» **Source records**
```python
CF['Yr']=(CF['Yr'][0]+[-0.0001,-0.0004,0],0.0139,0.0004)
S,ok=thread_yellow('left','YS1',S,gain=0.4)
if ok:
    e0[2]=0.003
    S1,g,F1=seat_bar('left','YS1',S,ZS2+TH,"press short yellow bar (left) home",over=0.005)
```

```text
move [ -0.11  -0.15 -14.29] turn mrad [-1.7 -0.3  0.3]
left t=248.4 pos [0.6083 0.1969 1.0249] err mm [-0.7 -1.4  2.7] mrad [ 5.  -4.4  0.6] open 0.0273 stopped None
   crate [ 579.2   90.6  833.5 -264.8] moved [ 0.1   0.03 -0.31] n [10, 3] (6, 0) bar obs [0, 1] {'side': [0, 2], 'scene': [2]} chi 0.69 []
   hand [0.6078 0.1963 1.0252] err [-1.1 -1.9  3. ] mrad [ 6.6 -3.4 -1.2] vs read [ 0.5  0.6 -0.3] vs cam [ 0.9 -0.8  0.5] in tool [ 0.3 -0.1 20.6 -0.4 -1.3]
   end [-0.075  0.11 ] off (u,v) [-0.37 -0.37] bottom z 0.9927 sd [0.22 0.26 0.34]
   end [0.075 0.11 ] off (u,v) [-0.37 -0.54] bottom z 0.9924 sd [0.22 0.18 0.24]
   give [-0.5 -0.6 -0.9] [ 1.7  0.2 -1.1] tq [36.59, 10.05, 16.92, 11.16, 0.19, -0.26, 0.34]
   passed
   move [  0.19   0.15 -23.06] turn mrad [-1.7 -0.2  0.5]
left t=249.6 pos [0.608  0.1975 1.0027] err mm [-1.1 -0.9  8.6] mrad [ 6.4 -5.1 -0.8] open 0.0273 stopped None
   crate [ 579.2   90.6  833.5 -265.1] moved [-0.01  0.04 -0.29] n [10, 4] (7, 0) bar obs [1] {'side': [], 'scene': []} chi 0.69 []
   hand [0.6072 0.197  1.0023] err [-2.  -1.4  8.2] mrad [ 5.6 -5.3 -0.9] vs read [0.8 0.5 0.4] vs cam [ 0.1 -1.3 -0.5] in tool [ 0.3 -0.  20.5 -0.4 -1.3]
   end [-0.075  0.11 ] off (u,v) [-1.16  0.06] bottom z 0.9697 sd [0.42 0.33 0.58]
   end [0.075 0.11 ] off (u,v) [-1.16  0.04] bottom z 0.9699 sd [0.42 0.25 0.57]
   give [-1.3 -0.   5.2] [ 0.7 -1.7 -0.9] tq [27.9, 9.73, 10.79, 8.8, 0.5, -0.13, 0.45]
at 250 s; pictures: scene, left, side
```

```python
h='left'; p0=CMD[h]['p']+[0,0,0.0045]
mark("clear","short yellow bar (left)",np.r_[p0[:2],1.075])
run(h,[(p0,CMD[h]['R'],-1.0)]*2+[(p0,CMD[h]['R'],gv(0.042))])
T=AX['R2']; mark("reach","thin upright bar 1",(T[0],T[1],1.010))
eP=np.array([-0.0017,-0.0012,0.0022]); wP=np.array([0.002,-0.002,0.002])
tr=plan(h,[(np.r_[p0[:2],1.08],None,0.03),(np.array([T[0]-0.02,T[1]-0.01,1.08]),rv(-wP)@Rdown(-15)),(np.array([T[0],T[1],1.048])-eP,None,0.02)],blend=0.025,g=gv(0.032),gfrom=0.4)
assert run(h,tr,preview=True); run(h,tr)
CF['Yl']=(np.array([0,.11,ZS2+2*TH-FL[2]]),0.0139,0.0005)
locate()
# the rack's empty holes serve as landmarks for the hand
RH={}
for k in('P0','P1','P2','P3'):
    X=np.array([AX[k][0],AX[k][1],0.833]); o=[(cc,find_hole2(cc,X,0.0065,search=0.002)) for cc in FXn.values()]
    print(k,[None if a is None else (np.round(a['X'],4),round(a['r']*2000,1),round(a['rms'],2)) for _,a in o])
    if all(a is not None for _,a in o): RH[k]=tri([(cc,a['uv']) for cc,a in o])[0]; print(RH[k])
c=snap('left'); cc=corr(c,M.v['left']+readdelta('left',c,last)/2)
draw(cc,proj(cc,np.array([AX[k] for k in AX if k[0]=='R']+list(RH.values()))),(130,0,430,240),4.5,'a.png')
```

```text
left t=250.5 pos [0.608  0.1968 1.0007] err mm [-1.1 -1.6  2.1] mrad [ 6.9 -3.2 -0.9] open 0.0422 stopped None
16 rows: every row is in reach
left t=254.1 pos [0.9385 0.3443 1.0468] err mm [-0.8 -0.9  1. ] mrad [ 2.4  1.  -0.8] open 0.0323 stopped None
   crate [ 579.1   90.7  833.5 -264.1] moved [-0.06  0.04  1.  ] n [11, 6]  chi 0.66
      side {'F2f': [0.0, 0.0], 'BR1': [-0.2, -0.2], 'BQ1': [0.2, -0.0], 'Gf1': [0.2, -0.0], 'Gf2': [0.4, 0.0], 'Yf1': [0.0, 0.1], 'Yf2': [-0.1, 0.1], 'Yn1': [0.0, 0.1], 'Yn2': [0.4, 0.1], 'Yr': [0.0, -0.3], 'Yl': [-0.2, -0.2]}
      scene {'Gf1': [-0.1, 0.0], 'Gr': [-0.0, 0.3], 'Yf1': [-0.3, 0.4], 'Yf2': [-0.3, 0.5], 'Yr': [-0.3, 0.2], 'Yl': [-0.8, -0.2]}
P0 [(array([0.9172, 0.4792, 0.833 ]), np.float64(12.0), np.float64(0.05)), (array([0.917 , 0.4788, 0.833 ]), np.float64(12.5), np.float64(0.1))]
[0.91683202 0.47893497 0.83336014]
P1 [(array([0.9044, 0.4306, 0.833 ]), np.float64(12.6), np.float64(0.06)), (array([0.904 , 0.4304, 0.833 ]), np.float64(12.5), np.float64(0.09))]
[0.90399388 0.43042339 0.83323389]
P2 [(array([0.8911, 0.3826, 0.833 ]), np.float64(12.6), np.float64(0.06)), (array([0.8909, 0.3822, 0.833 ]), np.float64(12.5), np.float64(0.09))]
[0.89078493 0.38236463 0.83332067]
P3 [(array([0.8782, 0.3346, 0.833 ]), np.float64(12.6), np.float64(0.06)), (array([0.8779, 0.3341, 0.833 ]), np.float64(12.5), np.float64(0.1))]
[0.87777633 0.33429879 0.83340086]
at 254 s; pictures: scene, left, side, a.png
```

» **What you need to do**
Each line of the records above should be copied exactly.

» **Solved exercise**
```python
CF['Yr']=(CF['Yr'][0]+[-0.0001,-0.0004,0],0.0139,0.0004)
S,ok=thread_yellow('left','YS1',S,gain=0.4)
if ok:
    e0[2]=0.003
    S1,g,F1=seat_bar('left','YS1',S,ZS2+TH,"press short yellow bar (left) home",over=0.005)
```

```text
move [ -0.11  -0.15 -14.29] turn mrad [-1.7 -0.3  0.3]
left t=248.4 pos [0.6083 0.1969 1.0249] err mm [-0.7 -1.4  2.7] mrad [ 5.  -4.4  0.6] open 0.0273 stopped None
   crate [ 579.2   90.6  833.5 -264.8] moved [ 0.1   0.03 -0.31] n [10, 3] (6, 0) bar obs [0, 1] {'side': [0, 2], 'scene': [2]} chi 0.69 []
   hand [0.6078 0.1963 1.0252] err [-1.1 -1.9  3. ] mrad [ 6.6 -3.4 -1.2] vs read [ 0.5  0.6 -0.3] vs cam [ 0.9 -0.8  0.5] in tool [ 0.3 -0.1 20.6 -0.4 -1.3]
   end [-0.075  0.11 ] off (u,v) [-0.37 -0.37] bottom z 0.9927 sd [0.22 0.26 0.34]
   end [0.075 0.11 ] off (u,v) [-0.37 -0.54] bottom z 0.9924 sd [0.22 0.18 0.24]
   give [-0.5 -0.6 -0.9] [ 1.7  0.2 -1.1] tq [36.59, 10.05, 16.92, 11.16, 0.19, -0.26, 0.34]
   passed
   move [  0.19   0.15 -23.06] turn mrad [-1.7 -0.2  0.5]
left t=249.6 pos [0.608  0.1975 1.0027] err mm [-1.1 -0.9  8.6] mrad [ 6.4 -5.1 -0.8] open 0.0273 stopped None
   crate [ 579.2   90.6  833.5 -265.1] moved [-0.01  0.04 -0.29] n [10, 4] (7, 0) bar obs [1] {'side': [], 'scene': []} chi 0.69 []
   hand [0.6072 0.197  1.0023] err [-2.  -1.4  8.2] mrad [ 5.6 -5.3 -0.9] vs read [0.8 0.5 0.4] vs cam [ 0.1 -1.3 -0.5] in tool [ 0.3 -0.  20.5 -0.4 -1.3]
   end [-0.075  0.11 ] off (u,v) [-1.16  0.06] bottom z 0.9697 sd [0.42 0.33 0.58]
   end [0.075 0.11 ] off (u,v) [-1.16  0.04] bottom z 0.9699 sd [0.42 0.25 0.57]
   give [-1.3 -0.   5.2] [ 0.7 -1.7 -0.9] tq [27.9, 9.73, 10.79, 8.8, 0.5, -0.13, 0.45]
at 250 s; pictures: scene, left, side
```

```python
h='left'; p0=CMD[h]['p']+[0,0,0.0045]
mark("clear","short yellow bar (left)",np.r_[p0[:2],1.075])
run(h,[(p0,CMD[h]['R'],-1.0)]*2+[(p0,CMD[h]['R'],gv(0.042))])
T=AX['R2']; mark("reach","thin upright bar 1",(T[0],T[1],1.010))
eP=np.array([-0.0017,-0.0012,0.0022]); wP=np.array([0.002,-0.002,0.002])
tr=plan(h,[(np.r_[p0[:2],1.08],None,0.03),(np.array([T[0]-0.02,T[1]-0.01,1.08]),rv(-wP)@Rdown(-15)),(np.array([T[0],T[1],1.048])-eP,None,0.02)],blend=0.025,g=gv(0.032),gfrom=0.4)
assert run(h,tr,preview=True); run(h,tr)
CF['Yl']=(np.array([0,.11,ZS2+2*TH-FL[2]]),0.0139,0.0005)
locate()
# the rack's empty holes serve as landmarks for the hand
RH={}
for k in('P0','P1','P2','P3'):
    X=np.array([AX[k][0],AX[k][1],0.833]); o=[(cc,find_hole2(cc,X,0.0065,search=0.002)) for cc in FXn.values()]
    print(k,[None if a is None else (np.round(a['X'],4),round(a['r']*2000,1),round(a['rms'],2)) for _,a in o])
    if all(a is not None for _,a in o): RH[k]=tri([(cc,a['uv']) for cc,a in o])[0]; print(RH[k])
c=snap('left'); cc=corr(c,M.v['left']+readdelta('left',c,last)/2)
draw(cc,proj(cc,np.array([AX[k] for k in AX if k[0]=='R']+list(RH.values()))),(130,0,430,240),4.5,'a.png')
```

```text
left t=250.5 pos [0.608  0.1968 1.0007] err mm [-1.1 -1.6  2.1] mrad [ 6.9 -3.2 -0.9] open 0.0422 stopped None
16 rows: every row is in reach
left t=254.1 pos [0.9385 0.3443 1.0468] err mm [-0.8 -0.9  1. ] mrad [ 2.4  1.  -0.8] open 0.0323 stopped None
   crate [ 579.1   90.7  833.5 -264.1] moved [-0.06  0.04  1.  ] n [11, 6]  chi 0.66
      side {'F2f': [0.0, 0.0], 'BR1': [-0.2, -0.2], 'BQ1': [0.2, -0.0], 'Gf1': [0.2, -0.0], 'Gf2': [0.4, 0.0], 'Yf1': [0.0, 0.1], 'Yf2': [-0.1, 0.1], 'Yn1': [0.0, 0.1], 'Yn2': [0.4, 0.1], 'Yr': [0.0, -0.3], 'Yl': [-0.2, -0.2]}
      scene {'Gf1': [-0.1, 0.0], 'Gr': [-0.0, 0.3], 'Yf1': [-0.3, 0.4], 'Yf2': [-0.3, 0.5], 'Yr': [-0.3, 0.2], 'Yl': [-0.8, -0.2]}
P0 [(array([0.9172, 0.4792, 0.833 ]), np.float64(12.0), np.float64(0.05)), (array([0.917 , 0.4788, 0.833 ]), np.float64(12.5), np.float64(0.1))]
[0.91683202 0.47893497 0.83336014]
P1 [(array([0.9044, 0.4306, 0.833 ]), np.float64(12.6), np.float64(0.06)), (array([0.904 , 0.4304, 0.833 ]), np.float64(12.5), np.float64(0.09))]
[0.90399388 0.43042339 0.83323389]
P2 [(array([0.8911, 0.3826, 0.833 ]), np.float64(12.6), np.float64(0.06)), (array([0.8909, 0.3822, 0.833 ]), np.float64(12.5), np.float64(0.09))]
[0.89078493 0.38236463 0.83332067]
P3 [(array([0.8782, 0.3346, 0.833 ]), np.float64(12.6), np.float64(0.06)), (array([0.8779, 0.3341, 0.833 ]), np.float64(12.5), np.float64(0.1))]
[0.87777633 0.33429879 0.83340086]
at 254 s; pictures: scene, left, side, a.png
```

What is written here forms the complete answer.